When you entered the sanctuary today, you were invited to take a sign, or create your own sign. These signs serve not as partisan slogans, but as theological statements. A reminder that Christian faith resists authoritarian power and aligns with a different vision of leadership rooted in humility, justice, and love.

Now you have your sign, together we have our signs - and we have other tools and strategies available to us to advocate and “act for a kinder and more just world.” - TGUC Vision Statement

I am so unbelievably proud to serve a community that could/would organize a Palm Sunday procession today/any day.

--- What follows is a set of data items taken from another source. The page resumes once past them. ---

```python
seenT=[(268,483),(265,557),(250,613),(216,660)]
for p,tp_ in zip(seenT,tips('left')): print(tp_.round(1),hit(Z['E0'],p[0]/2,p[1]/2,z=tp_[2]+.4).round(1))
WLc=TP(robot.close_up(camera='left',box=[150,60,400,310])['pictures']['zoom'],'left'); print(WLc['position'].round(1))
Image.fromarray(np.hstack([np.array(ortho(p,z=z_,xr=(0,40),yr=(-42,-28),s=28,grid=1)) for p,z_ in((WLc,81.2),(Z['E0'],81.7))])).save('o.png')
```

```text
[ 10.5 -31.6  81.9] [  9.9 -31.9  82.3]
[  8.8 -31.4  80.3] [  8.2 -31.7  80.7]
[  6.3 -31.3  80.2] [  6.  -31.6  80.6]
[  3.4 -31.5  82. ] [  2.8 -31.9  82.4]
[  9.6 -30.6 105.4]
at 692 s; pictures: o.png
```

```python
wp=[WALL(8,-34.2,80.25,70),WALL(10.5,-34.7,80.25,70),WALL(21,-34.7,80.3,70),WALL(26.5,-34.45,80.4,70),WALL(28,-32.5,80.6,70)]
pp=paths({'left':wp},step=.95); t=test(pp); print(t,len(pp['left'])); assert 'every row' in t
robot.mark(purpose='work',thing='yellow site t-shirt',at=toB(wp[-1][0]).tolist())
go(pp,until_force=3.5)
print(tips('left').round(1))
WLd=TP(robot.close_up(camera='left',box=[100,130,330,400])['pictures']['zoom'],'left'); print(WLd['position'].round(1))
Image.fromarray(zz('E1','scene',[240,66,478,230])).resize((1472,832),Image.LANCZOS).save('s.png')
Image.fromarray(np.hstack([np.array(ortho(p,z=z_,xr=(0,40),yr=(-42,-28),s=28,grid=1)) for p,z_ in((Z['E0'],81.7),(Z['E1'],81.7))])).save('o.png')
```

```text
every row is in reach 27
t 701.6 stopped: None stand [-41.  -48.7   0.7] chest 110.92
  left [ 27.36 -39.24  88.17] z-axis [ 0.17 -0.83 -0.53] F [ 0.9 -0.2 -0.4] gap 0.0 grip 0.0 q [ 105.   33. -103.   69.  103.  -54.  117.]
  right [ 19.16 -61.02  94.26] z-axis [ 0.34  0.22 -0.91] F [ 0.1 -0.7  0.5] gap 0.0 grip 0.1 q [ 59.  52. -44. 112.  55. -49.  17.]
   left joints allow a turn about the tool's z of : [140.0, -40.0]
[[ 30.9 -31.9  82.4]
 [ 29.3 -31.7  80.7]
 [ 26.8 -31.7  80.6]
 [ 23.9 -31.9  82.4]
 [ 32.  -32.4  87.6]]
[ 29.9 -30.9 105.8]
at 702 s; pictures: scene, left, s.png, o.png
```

You get that our faith has always had something to say about power.
You understand that public witness is part of our spiritual DNA as followers of Christ.

Of course we don’t always get it right. We’re not always as brave as we want to be.

We heard more stories this morning which carry the story forward beyond the parades. From turning over tables in the temple, to enduring a betrayal by a friend whose feet he had just washed, and finally to being arrested, Jesus demonstrates that self-giving love can be very costly.  

It is easier to wave palms in a sanctuary than to raise a sign in the street.
Easier to sing “Hosanna” than to risk being misunderstood.
Easier to honour a past disruption than to participate in a present one.

Yet love leads us on, Jesus leads us on, asking us to trust, to hold tenaciously to the possibility and promise - that love—real love—isn’t weakness. 

That because it involves connection and community, it’s actually the strongest thing in the world: more powerful - certainly more life-affirming - than coercive power. 

Sometimes it can be harder to see it at work. (There’s a reason Jesus talked a lot about sowers and seeds). And sometimes - often - it’s the hardest work.

Prayer: 

Holy God, as we make our way into holy week, remind us that faith has always spilled into ordinary, public spaces. May your spirit of truth encourage us to notice where love is quietly inviting us to something braver, something bolder in our witness and in our resistance -  collectively and individually.  We pray in the name of your love most fully incarnate, Jesus. Amen.